Theorem 2.1: Dimension is Well-Defined

Any two bases of a finite-dimensional vector space have the same number of elements.

Proof of Theorem 2.1:

Let $\mathcal{B}_1$ and $\mathcal{B}_2$ be two bases with $m$ and $n$ elements respectively.

$\mathcal{B}_1$ is independent and $\mathcal{B}_2$ spans, so by the Fundamental Inequality: $m \leq n$ .

$\mathcal{B}_2$ is independent and $\mathcal{B}_1$ spans, so: $n \leq m$ .

Therefore $m = n$ .

∎

Definition 2.1: Dimension

The dimension of a finite-dimensional vector space $V$ , denoted $\dim(V)$ or $\dim_F(V)$ , is the number of elements in any basis of $V$ .

By convention: $\dim(\{0\}) = 0$ .

Example 2.1: Standard Dimensions

Vector Space	Standard Basis	Dimension
$\mathbb{R}^n$	$\{e_1, \ldots, e_n\}$	$n$
$P_n(F)$	$\{1, x, \ldots, x^n\}$	$n + 1$
$M_{m \times n}(F)$	$\{E_{ij}\}$	$mn$
$\mathbb{C}$ over $\mathbb{R}$	$\{1, i\}$	2
$\{0\}$	$\emptyset$	0

Theorem 2.2: Dimension Criteria

Let $\dim(V) = n$ . Then:

Any $n$ linearly independent vectors form a basis
Any $n$ spanning vectors form a basis
Any set of more than $n$ vectors is linearly dependent
Any set of fewer than $n$ vectors cannot span $V$

Proof of Theorem 2.2:

(1): If $S$ has $n$ independent vectors but doesn't span, extend to a basis of size $>$ n. Contradiction.

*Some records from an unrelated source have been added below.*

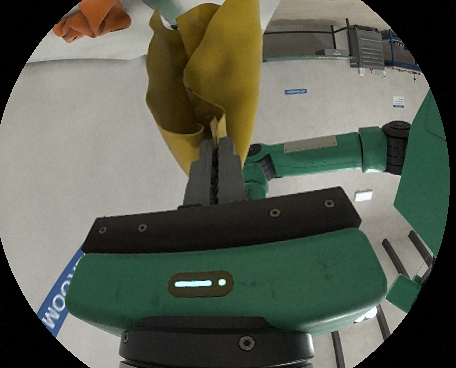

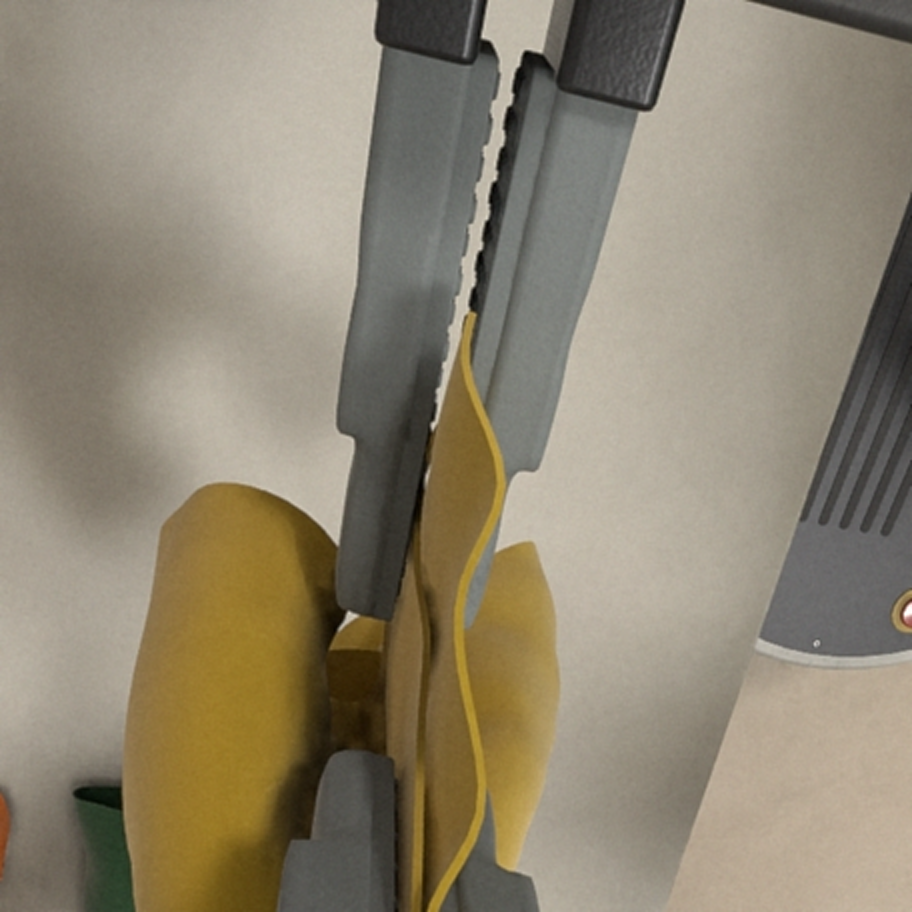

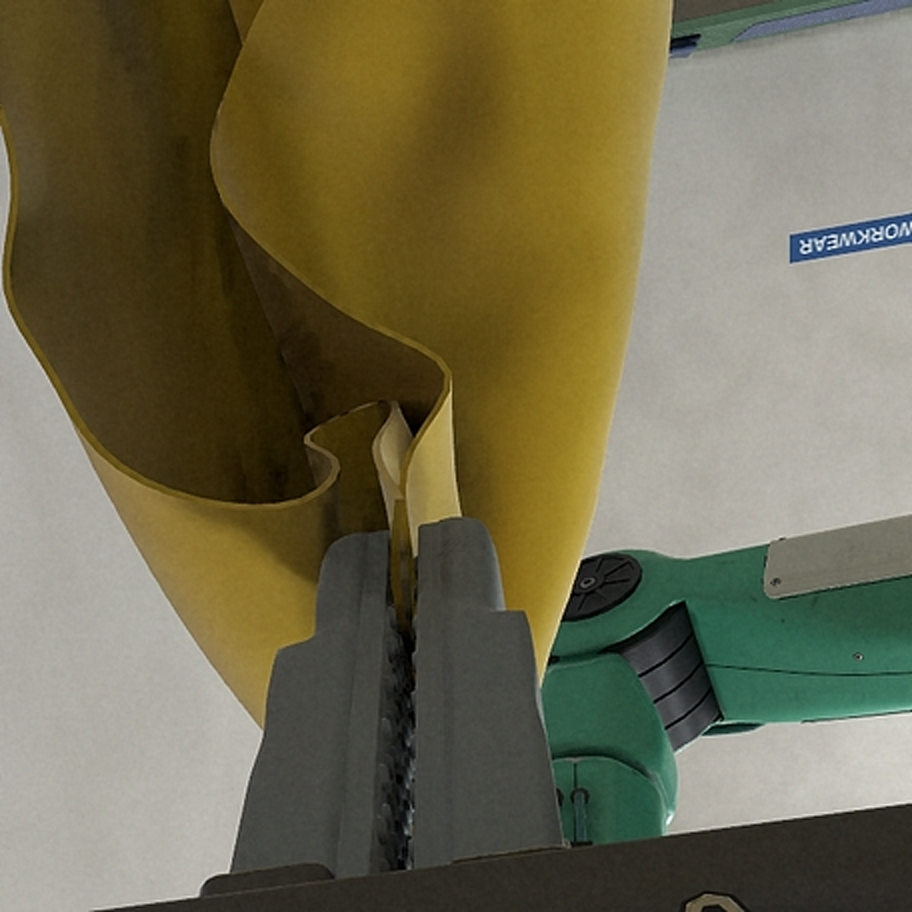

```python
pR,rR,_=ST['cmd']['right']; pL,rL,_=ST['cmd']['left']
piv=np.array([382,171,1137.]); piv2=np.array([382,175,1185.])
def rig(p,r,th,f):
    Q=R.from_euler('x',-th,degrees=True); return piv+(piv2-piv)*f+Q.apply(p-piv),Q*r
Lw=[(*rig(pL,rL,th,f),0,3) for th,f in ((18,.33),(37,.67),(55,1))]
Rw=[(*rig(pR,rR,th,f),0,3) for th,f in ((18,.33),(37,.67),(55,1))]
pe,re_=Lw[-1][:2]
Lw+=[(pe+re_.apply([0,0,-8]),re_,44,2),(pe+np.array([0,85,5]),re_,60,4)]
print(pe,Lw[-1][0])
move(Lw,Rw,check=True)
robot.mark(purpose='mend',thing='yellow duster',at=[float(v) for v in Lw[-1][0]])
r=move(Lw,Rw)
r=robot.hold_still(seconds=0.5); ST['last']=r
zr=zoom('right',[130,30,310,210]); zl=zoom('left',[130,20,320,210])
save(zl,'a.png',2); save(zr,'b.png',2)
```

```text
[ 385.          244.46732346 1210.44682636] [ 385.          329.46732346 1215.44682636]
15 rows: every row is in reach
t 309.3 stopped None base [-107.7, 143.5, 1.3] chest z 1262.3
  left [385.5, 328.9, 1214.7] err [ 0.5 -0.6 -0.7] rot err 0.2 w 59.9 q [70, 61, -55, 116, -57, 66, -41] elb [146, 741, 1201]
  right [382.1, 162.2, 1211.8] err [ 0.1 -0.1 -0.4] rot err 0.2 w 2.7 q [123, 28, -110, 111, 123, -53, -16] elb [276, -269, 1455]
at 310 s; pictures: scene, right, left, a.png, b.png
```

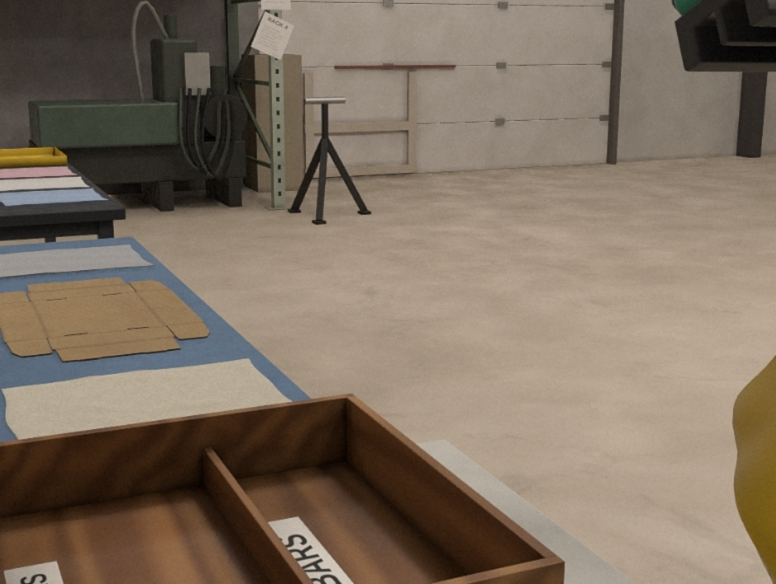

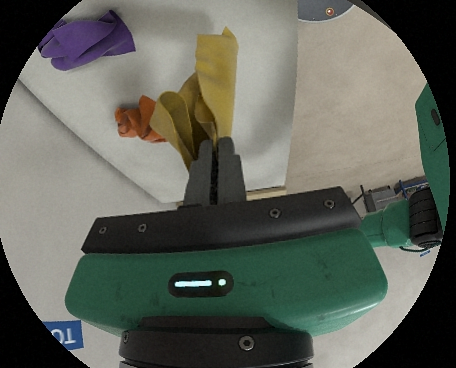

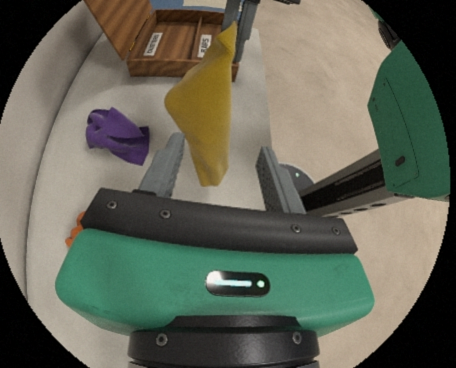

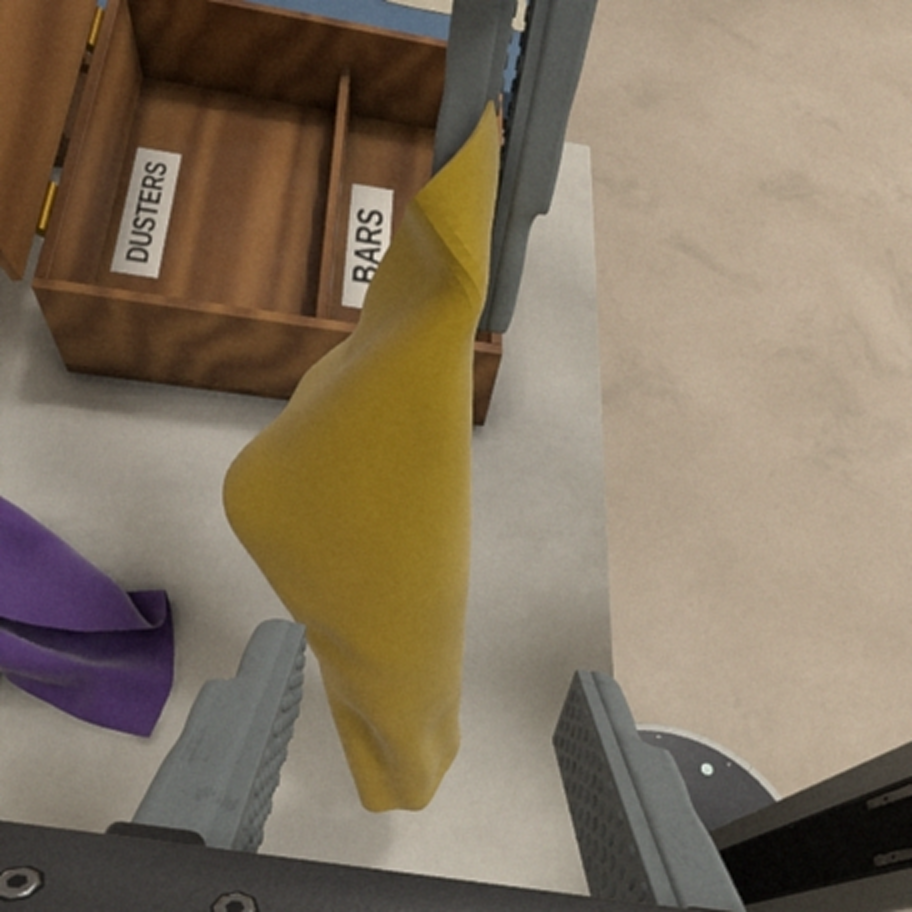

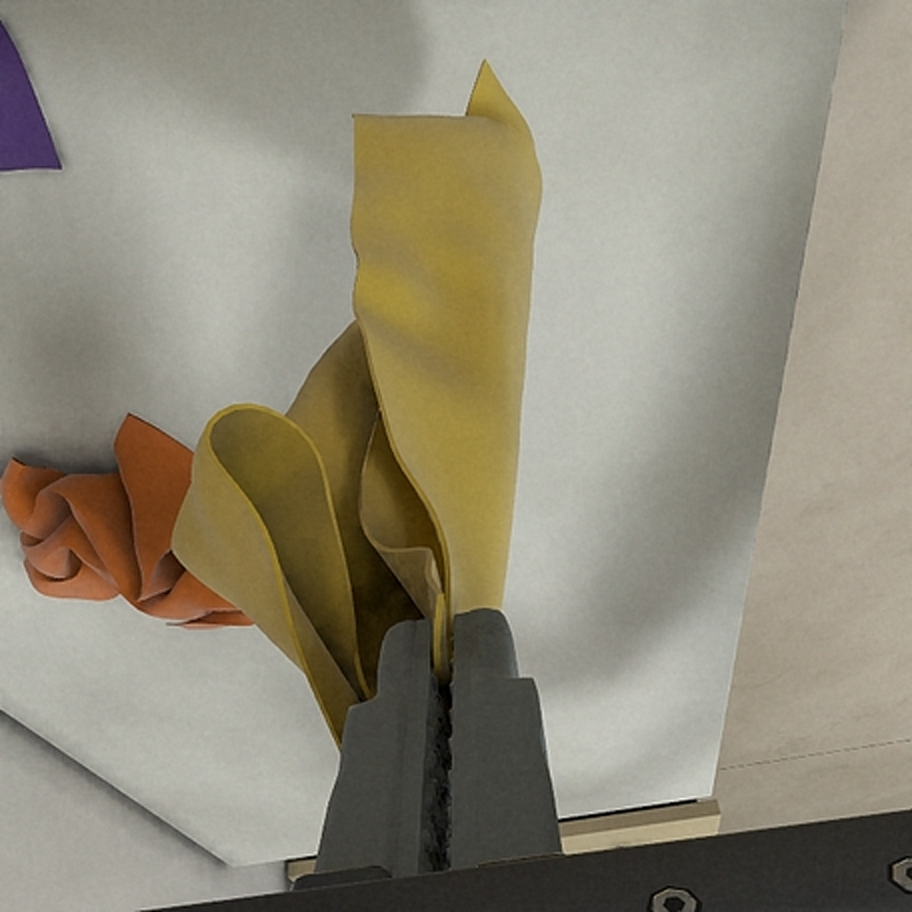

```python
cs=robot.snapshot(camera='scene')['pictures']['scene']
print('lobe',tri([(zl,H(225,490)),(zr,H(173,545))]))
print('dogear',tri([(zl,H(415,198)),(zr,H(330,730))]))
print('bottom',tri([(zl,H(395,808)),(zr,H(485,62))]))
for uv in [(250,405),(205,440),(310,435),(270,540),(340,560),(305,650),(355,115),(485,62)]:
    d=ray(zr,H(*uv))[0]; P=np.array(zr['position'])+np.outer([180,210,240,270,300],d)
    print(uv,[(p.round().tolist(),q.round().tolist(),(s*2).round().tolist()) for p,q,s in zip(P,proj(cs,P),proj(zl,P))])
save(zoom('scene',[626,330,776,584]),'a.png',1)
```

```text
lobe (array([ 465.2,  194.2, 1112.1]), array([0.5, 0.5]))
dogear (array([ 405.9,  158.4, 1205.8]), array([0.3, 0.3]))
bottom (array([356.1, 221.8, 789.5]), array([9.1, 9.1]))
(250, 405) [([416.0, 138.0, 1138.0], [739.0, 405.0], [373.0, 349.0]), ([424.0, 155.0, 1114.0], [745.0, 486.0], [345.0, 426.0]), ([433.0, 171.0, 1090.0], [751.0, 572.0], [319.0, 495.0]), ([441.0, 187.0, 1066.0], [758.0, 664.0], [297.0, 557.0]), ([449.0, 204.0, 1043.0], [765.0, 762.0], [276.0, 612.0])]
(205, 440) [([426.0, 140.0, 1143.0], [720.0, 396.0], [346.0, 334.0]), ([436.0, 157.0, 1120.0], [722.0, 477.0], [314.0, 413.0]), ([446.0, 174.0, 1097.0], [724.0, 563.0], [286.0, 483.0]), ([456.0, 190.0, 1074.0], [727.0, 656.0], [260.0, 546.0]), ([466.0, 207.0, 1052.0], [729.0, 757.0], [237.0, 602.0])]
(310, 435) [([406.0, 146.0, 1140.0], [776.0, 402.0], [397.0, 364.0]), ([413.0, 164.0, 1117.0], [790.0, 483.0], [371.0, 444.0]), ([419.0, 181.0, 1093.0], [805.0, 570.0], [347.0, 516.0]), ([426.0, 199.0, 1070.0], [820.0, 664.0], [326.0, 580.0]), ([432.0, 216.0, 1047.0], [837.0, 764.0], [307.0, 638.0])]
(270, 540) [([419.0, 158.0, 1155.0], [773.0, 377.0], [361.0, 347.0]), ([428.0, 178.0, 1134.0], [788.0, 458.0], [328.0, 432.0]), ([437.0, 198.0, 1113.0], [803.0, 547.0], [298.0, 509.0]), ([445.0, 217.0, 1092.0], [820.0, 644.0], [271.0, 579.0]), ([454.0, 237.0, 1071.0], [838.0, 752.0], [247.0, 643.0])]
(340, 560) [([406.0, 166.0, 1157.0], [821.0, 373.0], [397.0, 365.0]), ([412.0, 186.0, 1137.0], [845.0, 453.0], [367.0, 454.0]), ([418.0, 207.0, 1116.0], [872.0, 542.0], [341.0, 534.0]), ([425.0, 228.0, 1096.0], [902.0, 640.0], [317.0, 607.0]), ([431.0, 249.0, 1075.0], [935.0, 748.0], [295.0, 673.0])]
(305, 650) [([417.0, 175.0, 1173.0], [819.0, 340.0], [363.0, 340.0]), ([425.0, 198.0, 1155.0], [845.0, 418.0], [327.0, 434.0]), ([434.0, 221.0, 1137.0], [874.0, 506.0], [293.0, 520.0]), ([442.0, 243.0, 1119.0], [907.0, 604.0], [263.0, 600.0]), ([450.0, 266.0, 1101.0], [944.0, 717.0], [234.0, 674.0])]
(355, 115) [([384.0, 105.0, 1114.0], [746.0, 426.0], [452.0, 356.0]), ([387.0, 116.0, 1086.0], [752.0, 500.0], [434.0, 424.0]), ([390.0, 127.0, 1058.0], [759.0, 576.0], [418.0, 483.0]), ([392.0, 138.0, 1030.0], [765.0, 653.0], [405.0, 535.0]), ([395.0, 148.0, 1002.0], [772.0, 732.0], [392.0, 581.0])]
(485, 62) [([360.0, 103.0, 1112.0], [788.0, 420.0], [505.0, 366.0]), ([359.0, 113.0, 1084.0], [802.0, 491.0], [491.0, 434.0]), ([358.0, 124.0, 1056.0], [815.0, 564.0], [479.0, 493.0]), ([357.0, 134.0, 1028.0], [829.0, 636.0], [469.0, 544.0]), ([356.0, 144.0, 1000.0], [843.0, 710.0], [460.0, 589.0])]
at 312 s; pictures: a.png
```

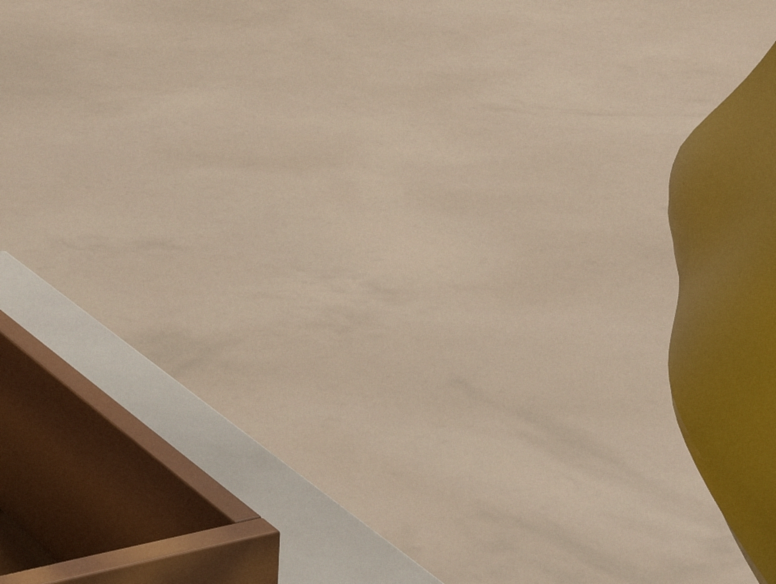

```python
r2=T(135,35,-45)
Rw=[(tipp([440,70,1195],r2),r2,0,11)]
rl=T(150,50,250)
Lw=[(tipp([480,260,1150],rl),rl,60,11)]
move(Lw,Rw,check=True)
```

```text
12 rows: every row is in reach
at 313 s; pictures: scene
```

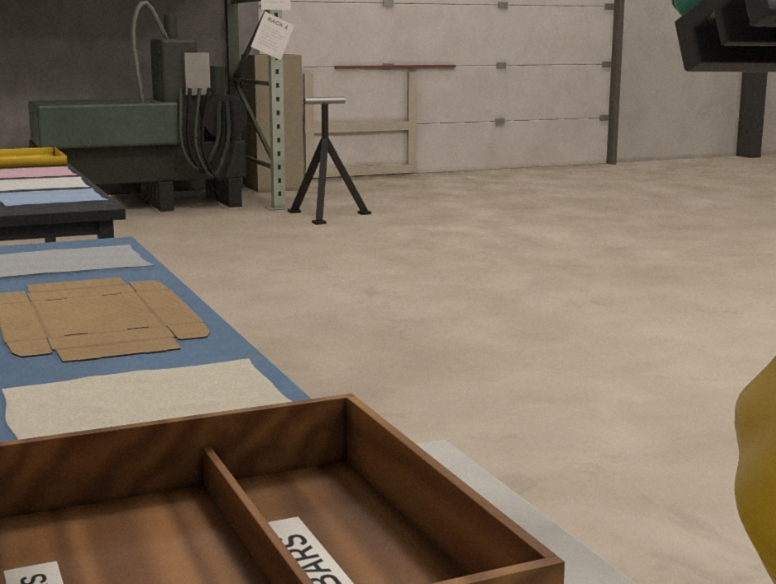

(2): If $S$ spans with $n$ vectors but is dependent, reduce to a basis of size $<$ n. Contradiction.

(3): By Fundamental Inequality: |independent| ≤ |spanning| = n.

(4): By Fundamental Inequality: |spanning| ≥ |independent| = n.

∎

Corollary 2.1: Subspace Dimension

If $W$ is a subspace of a finite-dimensional space $V$ , then:

$W$ is finite-dimensional
$\dim(W) \leq \dim(V)$
$\dim(W) = \dim(V) \iff W = V$

Proof of Corollary 2.1:

(1), (2): Any independent set in $W$ is independent in $V$ , so has size ≤ dim(V). Thus $W$ has a basis of finite size.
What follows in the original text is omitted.